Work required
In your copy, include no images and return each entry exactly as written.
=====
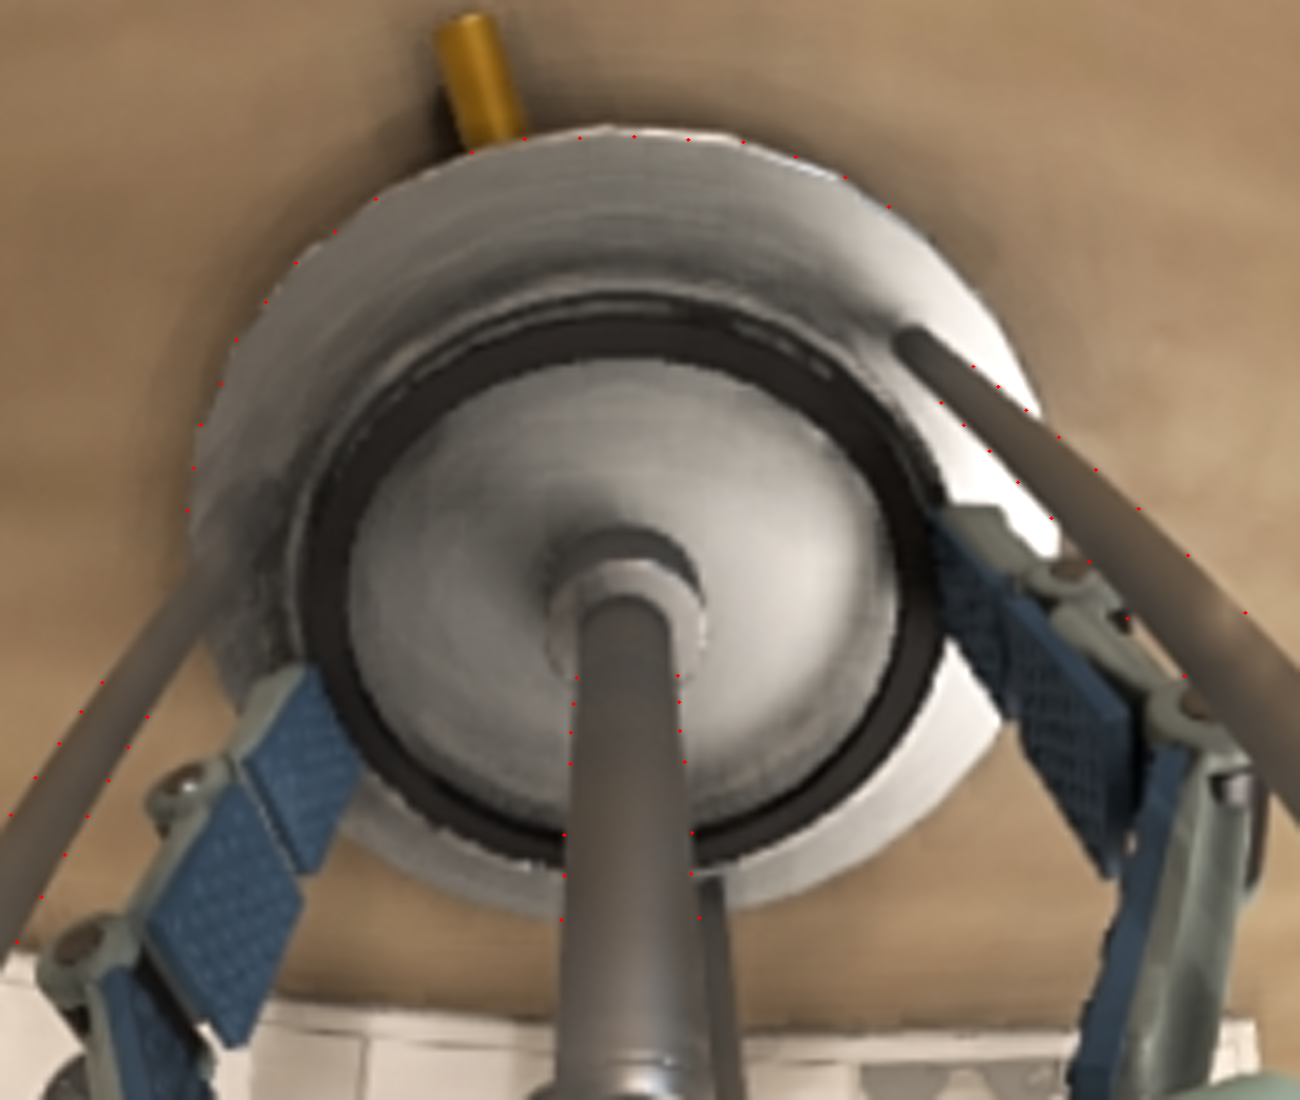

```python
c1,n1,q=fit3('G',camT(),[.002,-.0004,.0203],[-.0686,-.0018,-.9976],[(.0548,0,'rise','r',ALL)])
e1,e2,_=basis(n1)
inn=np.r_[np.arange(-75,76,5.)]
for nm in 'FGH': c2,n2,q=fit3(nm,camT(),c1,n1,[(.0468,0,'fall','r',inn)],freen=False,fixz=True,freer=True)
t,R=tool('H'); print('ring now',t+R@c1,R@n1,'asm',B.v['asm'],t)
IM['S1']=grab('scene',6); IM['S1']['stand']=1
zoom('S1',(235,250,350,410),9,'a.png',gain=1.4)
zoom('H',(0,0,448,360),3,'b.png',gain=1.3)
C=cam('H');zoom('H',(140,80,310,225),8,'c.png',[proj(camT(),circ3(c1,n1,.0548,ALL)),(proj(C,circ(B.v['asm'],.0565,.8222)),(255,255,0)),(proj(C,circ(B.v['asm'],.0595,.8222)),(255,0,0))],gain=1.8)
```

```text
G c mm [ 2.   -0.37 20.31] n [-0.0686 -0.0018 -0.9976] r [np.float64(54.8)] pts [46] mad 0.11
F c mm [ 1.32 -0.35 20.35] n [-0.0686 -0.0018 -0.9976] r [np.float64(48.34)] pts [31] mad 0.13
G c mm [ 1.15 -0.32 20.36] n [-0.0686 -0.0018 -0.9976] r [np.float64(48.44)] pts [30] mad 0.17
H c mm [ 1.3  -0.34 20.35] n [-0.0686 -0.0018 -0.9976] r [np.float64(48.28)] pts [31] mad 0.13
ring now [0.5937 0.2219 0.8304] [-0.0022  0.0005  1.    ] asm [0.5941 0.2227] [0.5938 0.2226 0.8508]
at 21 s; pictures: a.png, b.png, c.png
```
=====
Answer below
```python
c1,n1,q=fit3('G',camT(),[.002,-.0004,.0203],[-.0686,-.0018,-.9976],[(.0548,0,'rise','r',ALL)])
e1,e2,_=basis(n1)
inn=np.r_[np.arange(-75,76,5.)]
for nm in 'FGH': c2,n2,q=fit3(nm,camT(),c1,n1,[(.0468,0,'fall','r',inn)],freen=False,fixz=True,freer=True)
t,R=tool('H'); print('ring now',t+R@c1,R@n1,'asm',B.v['asm'],t)
IM['S1']=grab('scene',6); IM['S1']['stand']=1
zoom('S1',(235,250,350,410),9,'a.png',gain=1.4)
zoom('H',(0,0,448,360),3,'b.png',gain=1.3)
C=cam('H');zoom('H',(140,80,310,225),8,'c.png',[proj(camT(),circ3(c1,n1,.0548,ALL)),(proj(C,circ(B.v['asm'],.0565,.8222)),(255,255,0)),(proj(C,circ(B.v['asm'],.0595,.8222)),(255,0,0))],gain=1.8)
```

```text
G c mm [ 2.   -0.37 20.31] n [-0.0686 -0.0018 -0.9976] r [np.float64(54.8)] pts [46] mad 0.11
F c mm [ 1.32 -0.35 20.35] n [-0.0686 -0.0018 -0.9976] r [np.float64(48.34)] pts [31] mad 0.13
G c mm [ 1.15 -0.32 20.36] n [-0.0686 -0.0018 -0.9976] r [np.float64(48.44)] pts [30] mad 0.17
H c mm [ 1.3  -0.34 20.35] n [-0.0686 -0.0018 -0.9976] r [np.float64(48.28)] pts [31] mad 0.13
ring now [0.5937 0.2219 0.8304] [-0.0022  0.0005  1.    ] asm [0.5941 0.2227] [0.5938 0.2226 0.8508]
at 21 s; pictures: a.png, b.png, c.png
```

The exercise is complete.